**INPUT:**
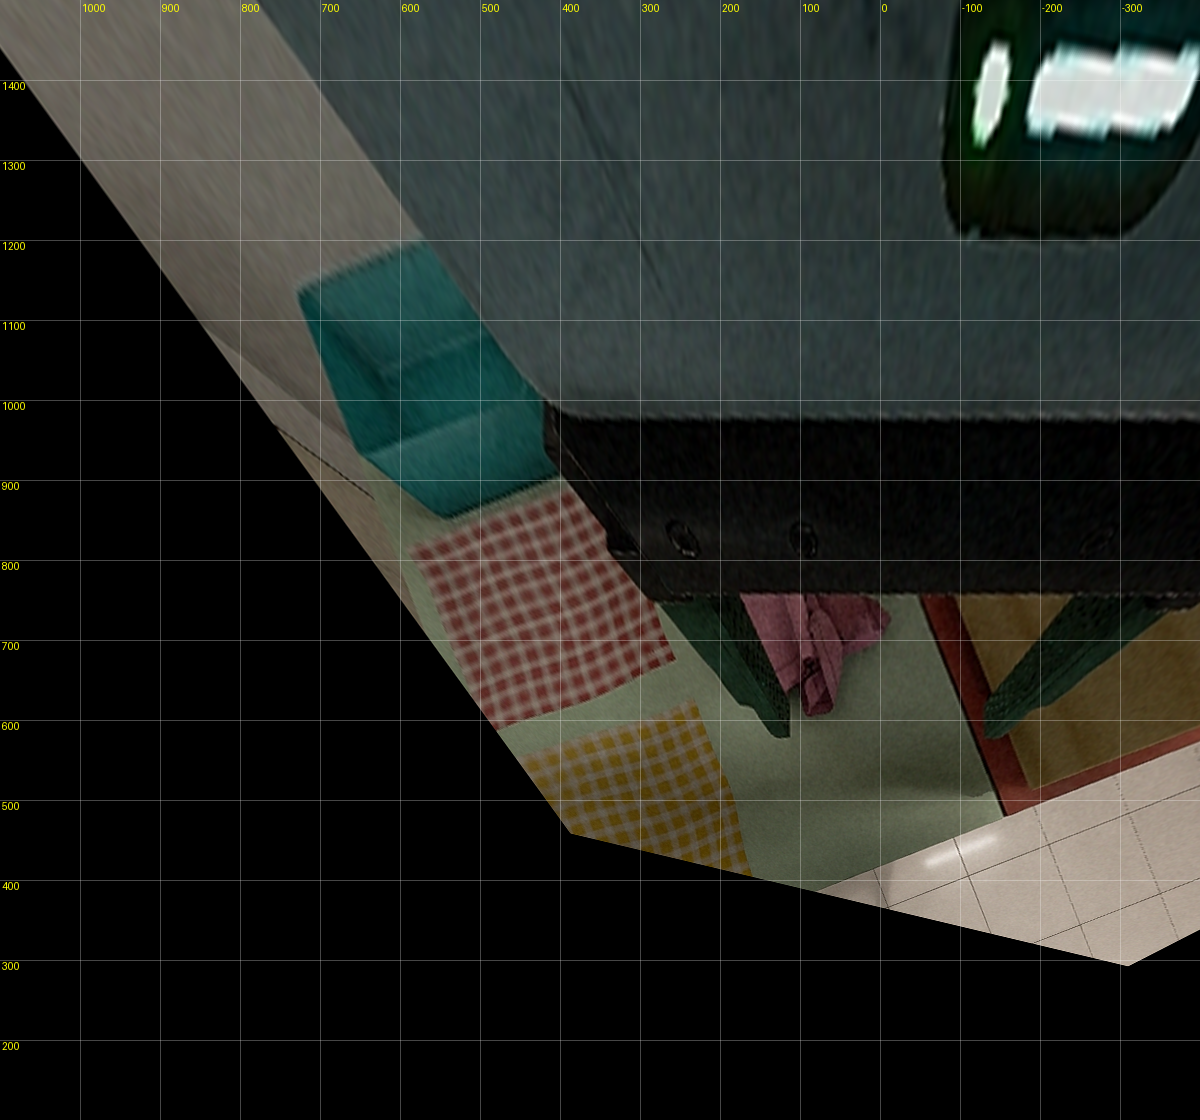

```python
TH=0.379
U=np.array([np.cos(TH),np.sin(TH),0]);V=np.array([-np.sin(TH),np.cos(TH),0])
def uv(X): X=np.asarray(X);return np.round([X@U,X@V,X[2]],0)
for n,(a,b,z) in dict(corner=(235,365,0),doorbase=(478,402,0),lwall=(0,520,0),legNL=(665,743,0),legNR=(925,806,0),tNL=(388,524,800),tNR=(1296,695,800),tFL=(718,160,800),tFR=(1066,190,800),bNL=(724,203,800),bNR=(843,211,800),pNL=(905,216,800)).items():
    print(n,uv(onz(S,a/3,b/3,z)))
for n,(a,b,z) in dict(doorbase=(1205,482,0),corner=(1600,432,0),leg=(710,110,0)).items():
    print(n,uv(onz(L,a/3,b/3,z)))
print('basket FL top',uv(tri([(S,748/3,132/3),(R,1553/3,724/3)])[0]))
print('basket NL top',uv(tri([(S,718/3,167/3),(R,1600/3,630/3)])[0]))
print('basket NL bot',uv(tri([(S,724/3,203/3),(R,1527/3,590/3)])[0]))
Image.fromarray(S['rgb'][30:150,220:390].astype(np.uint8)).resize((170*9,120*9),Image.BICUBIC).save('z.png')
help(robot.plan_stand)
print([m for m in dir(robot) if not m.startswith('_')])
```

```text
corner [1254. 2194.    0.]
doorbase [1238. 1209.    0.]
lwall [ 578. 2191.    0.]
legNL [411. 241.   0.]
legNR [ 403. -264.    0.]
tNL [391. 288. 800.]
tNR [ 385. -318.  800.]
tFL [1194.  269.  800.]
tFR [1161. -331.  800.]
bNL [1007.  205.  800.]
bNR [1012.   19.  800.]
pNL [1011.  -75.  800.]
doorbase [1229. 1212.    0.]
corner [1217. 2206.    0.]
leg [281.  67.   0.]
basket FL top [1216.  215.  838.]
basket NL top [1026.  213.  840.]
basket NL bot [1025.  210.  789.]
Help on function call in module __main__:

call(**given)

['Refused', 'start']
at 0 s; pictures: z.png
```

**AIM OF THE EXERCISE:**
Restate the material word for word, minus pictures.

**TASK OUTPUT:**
```python
TH=0.379
U=np.array([np.cos(TH),np.sin(TH),0]);V=np.array([-np.sin(TH),np.cos(TH),0])
def uv(X): X=np.asarray(X);return np.round([X@U,X@V,X[2]],0)
for n,(a,b,z) in dict(corner=(235,365,0),doorbase=(478,402,0),lwall=(0,520,0),legNL=(665,743,0),legNR=(925,806,0),tNL=(388,524,800),tNR=(1296,695,800),tFL=(718,160,800),tFR=(1066,190,800),bNL=(724,203,800),bNR=(843,211,800),pNL=(905,216,800)).items():
    print(n,uv(onz(S,a/3,b/3,z)))
for n,(a,b,z) in dict(doorbase=(1205,482,0),corner=(1600,432,0),leg=(710,110,0)).items():
    print(n,uv(onz(L,a/3,b/3,z)))
print('basket FL top',uv(tri([(S,748/3,132/3),(R,1553/3,724/3)])[0]))
print('basket NL top',uv(tri([(S,718/3,167/3),(R,1600/3,630/3)])[0]))
print('basket NL bot',uv(tri([(S,724/3,203/3),(R,1527/3,590/3)])[0]))
Image.fromarray(S['rgb'][30:150,220:390].astype(np.uint8)).resize((170*9,120*9),Image.BICUBIC).save('z.png')
help(robot.plan_stand)
print([m for m in dir(robot) if not m.startswith('_')])
```

```text
corner [1254. 2194.    0.]
doorbase [1238. 1209.    0.]
lwall [ 578. 2191.    0.]
legNL [411. 241.   0.]
legNR [ 403. -264.    0.]
tNL [391. 288. 800.]
tNR [ 385. -318.  800.]
tFL [1194.  269.  800.]
tFR [1161. -331.  800.]
bNL [1007.  205.  800.]
bNR [1012.   19.  800.]
pNL [1011.  -75.  800.]
doorbase [1229. 1212.    0.]
corner [1217. 2206.    0.]
leg [281.  67.   0.]
basket FL top [1216.  215.  838.]
basket NL top [1026.  213.  840.]
basket NL bot [1025.  210.  789.]
Help on function call in module __main__:

call(**given)

['Refused', 'start']
at 0 s; pictures: z.png
```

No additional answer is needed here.